2008年、スマートフォンとして大ヒットを飛ばしたアップルの「iPhone 3G」。でも、スマートフォンの歴史としては「Windows Mobile」のほうが先。実際のところ、どっちがより便利なの? ということで、「iPhone 3G」とWindows Mobile搭載の最新機種「Touch Diamond」を例にあげ、よく使う基本機能ごとにそれぞれの長所/短所をわかりやすく解説します。
スマートフォンでもっとも便利かつよく使われる機能は、やはりインターネットブラウジングだろう。大型の液晶画面を備え、フルブラウザを搭載するスマートフォンは、「iモード」や「EZWEB」などの携帯電話向けのインターネットサービスとは違い、パソコンと同じインターネットサイトを利用することができるのが特徴だ(iモードやEZWEBなどの携帯電話向けコンテンツは利用できない)。
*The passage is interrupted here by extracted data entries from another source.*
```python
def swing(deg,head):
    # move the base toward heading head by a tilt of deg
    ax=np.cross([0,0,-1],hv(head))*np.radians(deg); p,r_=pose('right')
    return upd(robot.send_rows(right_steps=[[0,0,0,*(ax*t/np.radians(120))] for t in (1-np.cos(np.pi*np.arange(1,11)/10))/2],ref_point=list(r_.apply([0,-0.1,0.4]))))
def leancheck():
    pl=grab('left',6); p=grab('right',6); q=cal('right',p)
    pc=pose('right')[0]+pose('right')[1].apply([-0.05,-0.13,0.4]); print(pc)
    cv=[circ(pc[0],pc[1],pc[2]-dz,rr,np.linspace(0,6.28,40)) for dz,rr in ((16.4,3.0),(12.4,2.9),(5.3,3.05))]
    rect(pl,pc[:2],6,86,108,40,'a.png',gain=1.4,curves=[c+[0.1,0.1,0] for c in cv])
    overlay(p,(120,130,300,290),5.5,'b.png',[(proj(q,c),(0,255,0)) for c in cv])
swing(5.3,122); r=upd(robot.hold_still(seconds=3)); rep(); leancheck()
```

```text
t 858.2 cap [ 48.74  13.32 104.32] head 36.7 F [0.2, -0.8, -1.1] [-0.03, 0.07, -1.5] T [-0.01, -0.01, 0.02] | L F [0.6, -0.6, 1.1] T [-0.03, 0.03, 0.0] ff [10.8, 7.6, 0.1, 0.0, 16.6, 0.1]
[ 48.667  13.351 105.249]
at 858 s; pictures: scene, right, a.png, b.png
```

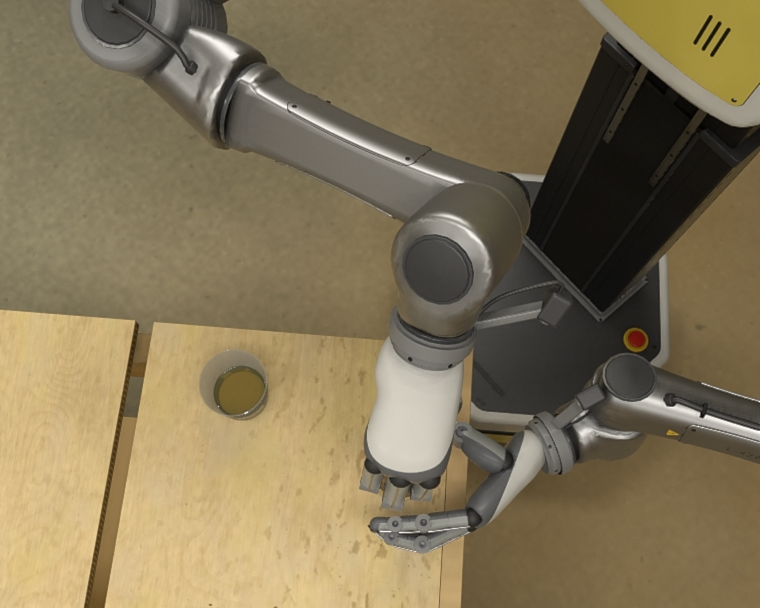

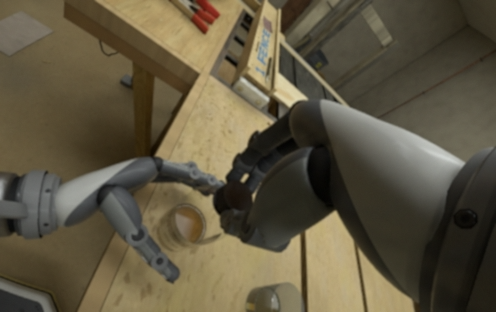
サイト閲覧はもちろんのこと、検索や掲示板などへの書き込み、ネットショッピングなど、パソコンと同じようにインターネットを使えるのはかなり便利。これさえあればノートPCを持ち歩かなくてもすむくらいだ。
Touch Diamond(右)の液晶は2.8インチ、対するiPhone 3G(左)の液晶は3.5インチ。大きさではiPhone 3Gのほうが大きいが、解像度はTouch Diamondが640×480ドット(iPhone 3Gは480×320ドット)で、一画面に表示できる情報は多い。
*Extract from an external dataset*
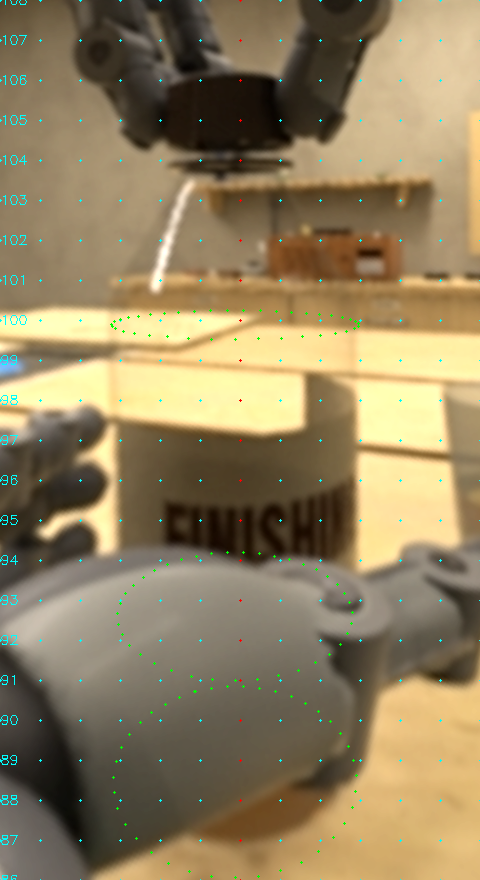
同じスマートフォンでも搭載するインターネットブラウザは異なる。Windows Mobile機は、基本ブラウザとして「Internet Explorer Mobile」を搭載。このほか、高性能な「Opera Mobile」などが搭載されるケースもある。対するiPhone 3Gは、アップル独自の「Safari」を搭載。どちらも、パソコン用のサイトを閲覧できるフルブラウザで、タッチパネルによる操作性も同様だ。
製品名 | 通信キャリア | 最大通信速度 |
---|---|---|
Touch Diamond S21HT | EMOBILE | 7.2Mbps |
Touch Diamond HT-02A | NTTドコモ | 7.2Mbps |
Touch Diamond X-04HT | ソフトバンク | 3.6Mbps |
iPhone 3G | ソフトバンク | 3.6Mbps |
インターネットの通信速度は携帯電話のキャリアによって異なるが、Touch Diamondを販売しているEMOBILEやNTTドコモの場合、最大で7.2Mbpsの高速通信が可能。これに対し、iPhone 3Gを販売するソフトバンクのHSDPA規格は最大でも3.6Mbps。高速通信が可能な通信キャリアを自由に選べるのもWindows Mobileの大きなメリットといえるだろう。
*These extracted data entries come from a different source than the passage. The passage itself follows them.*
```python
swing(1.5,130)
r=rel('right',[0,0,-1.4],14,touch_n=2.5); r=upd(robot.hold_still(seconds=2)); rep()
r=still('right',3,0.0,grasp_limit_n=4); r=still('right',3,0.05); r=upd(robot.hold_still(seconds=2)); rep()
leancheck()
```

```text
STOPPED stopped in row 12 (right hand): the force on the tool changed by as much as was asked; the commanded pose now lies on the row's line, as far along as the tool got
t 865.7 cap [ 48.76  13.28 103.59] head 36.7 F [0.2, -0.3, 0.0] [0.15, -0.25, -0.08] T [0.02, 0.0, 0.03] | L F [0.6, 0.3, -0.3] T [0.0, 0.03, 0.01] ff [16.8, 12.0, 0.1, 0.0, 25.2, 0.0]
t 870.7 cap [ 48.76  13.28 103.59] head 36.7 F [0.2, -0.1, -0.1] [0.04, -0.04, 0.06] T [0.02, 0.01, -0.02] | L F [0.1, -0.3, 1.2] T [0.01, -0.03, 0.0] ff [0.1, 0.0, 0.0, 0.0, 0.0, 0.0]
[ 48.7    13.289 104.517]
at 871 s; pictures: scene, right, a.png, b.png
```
Touch DiamondもiPhone 3G双方とも加速度センサーを搭載しており、インターネットブラウジング時に横向きに本体を傾けると、ブラウザもそれに伴って横に広い表示に変化する。状況に応じて見やすい画面にサッと切り替えられるのは便利だ。
どちらも大型のタッチパネル液晶とフルブラウザ機能を持っており、Windows MobileとiPhone 3Gの使いやすさはほぼ互角といえる。ただし、一画面に表示できる情報量の多さと通信速度の速さでは、EMOBILEの「Touch Diamond」がやや有利だ。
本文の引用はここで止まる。